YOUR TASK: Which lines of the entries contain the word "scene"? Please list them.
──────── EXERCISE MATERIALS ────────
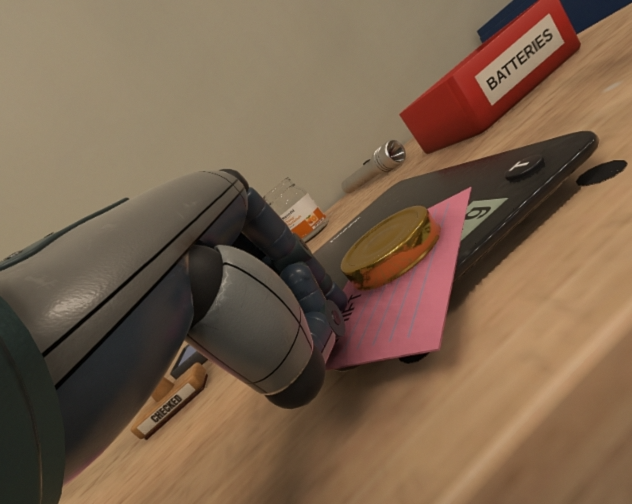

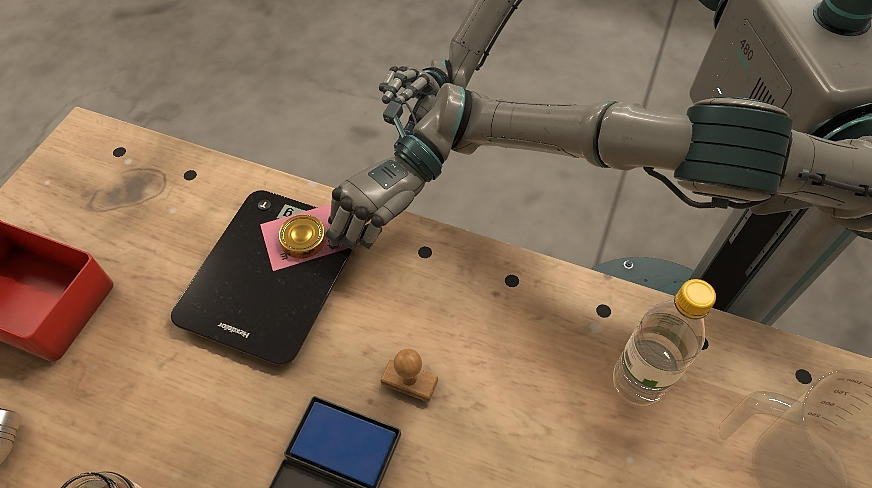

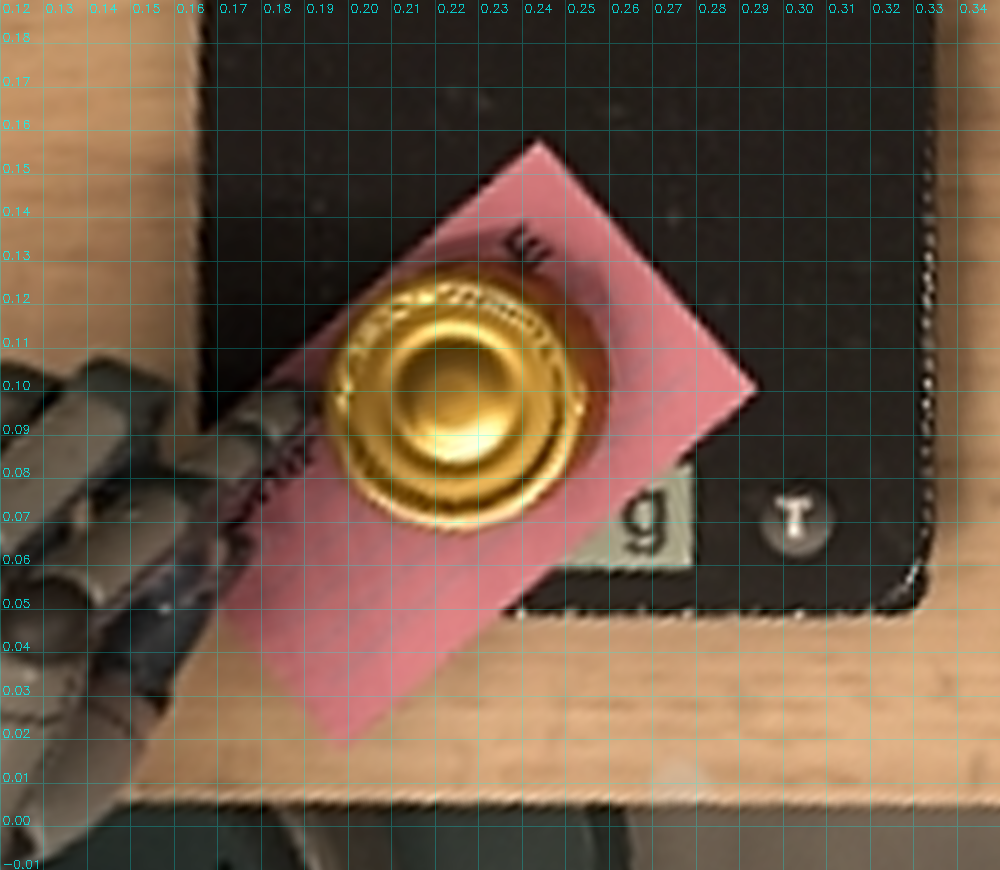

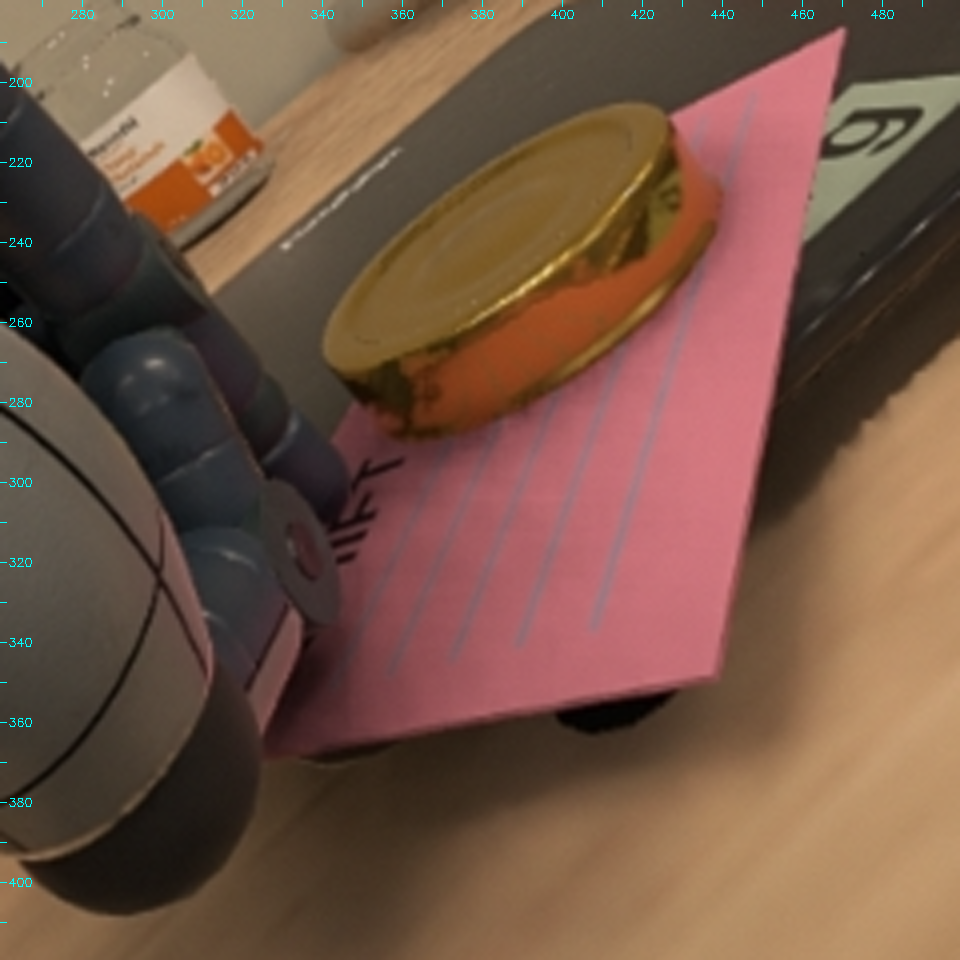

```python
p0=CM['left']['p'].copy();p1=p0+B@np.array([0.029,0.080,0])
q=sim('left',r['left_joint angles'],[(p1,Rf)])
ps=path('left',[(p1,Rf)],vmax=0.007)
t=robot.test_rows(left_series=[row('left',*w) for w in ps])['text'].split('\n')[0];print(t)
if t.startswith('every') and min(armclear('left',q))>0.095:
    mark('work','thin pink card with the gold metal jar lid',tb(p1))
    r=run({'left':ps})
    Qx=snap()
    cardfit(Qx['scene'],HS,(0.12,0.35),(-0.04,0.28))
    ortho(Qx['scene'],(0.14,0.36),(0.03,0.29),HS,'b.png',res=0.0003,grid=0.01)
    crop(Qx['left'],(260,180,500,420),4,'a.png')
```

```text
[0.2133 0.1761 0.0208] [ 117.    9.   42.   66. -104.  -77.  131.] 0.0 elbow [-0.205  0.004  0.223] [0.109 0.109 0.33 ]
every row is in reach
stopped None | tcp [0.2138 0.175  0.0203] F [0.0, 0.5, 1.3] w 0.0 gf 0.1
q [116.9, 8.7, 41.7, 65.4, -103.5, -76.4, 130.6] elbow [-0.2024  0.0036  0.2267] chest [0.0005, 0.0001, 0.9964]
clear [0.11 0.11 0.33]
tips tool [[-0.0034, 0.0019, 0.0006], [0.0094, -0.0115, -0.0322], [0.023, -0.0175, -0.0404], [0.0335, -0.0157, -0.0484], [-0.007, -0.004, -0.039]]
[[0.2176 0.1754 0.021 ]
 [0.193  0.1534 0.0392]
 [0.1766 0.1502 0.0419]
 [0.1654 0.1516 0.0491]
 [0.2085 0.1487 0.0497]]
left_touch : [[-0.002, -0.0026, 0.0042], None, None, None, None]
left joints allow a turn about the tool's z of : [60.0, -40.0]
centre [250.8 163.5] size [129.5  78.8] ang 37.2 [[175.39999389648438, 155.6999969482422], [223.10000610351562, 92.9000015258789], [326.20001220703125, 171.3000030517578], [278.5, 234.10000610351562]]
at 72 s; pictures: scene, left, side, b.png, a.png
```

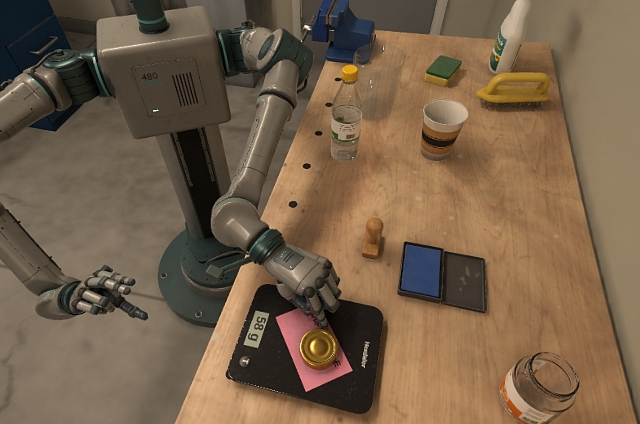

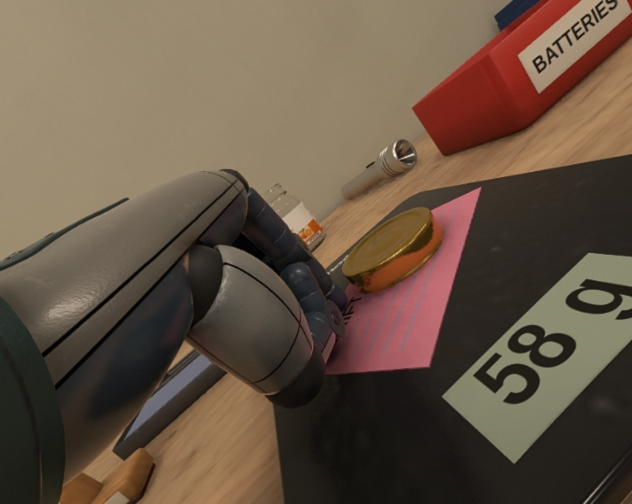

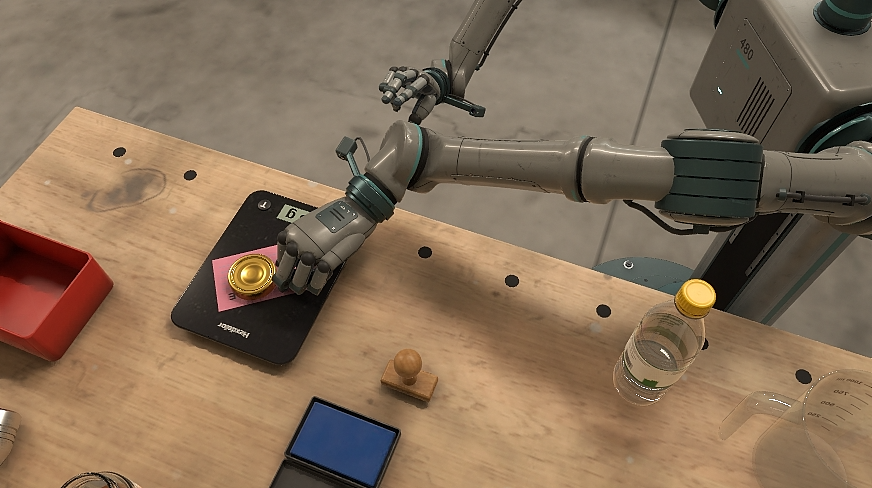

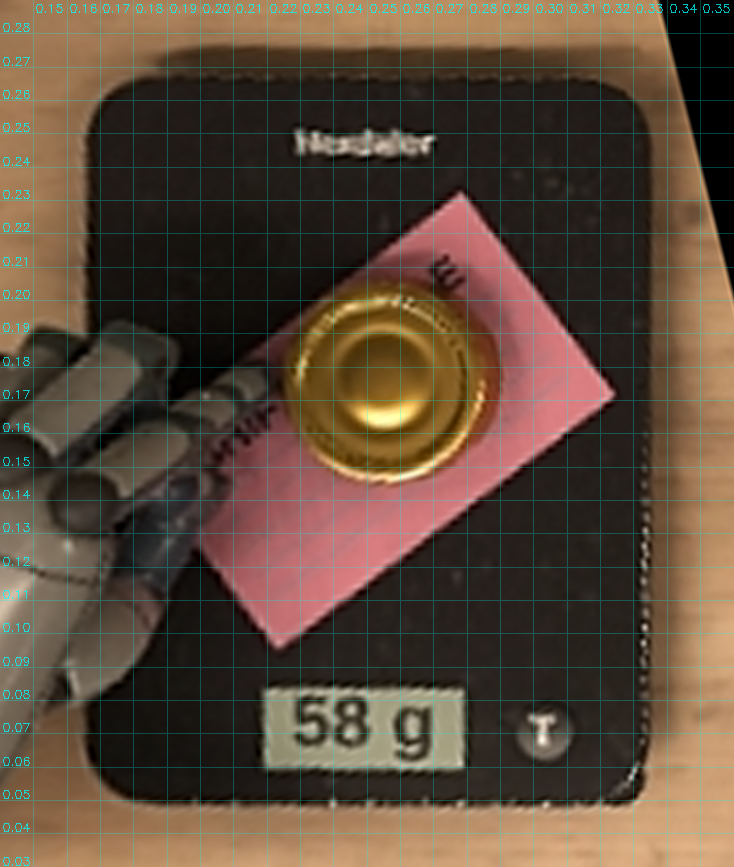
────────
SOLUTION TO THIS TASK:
    cardfit(Qx['scene'],HS,(0.12,0.35),(-0.04,0.28))
    ortho(Qx['scene'],(0.14,0.36),(0.03,0.29),HS,'b.png',res=0.0003,grid=0.01)
at 72 s; pictures: scene, left, side, b.png, a.png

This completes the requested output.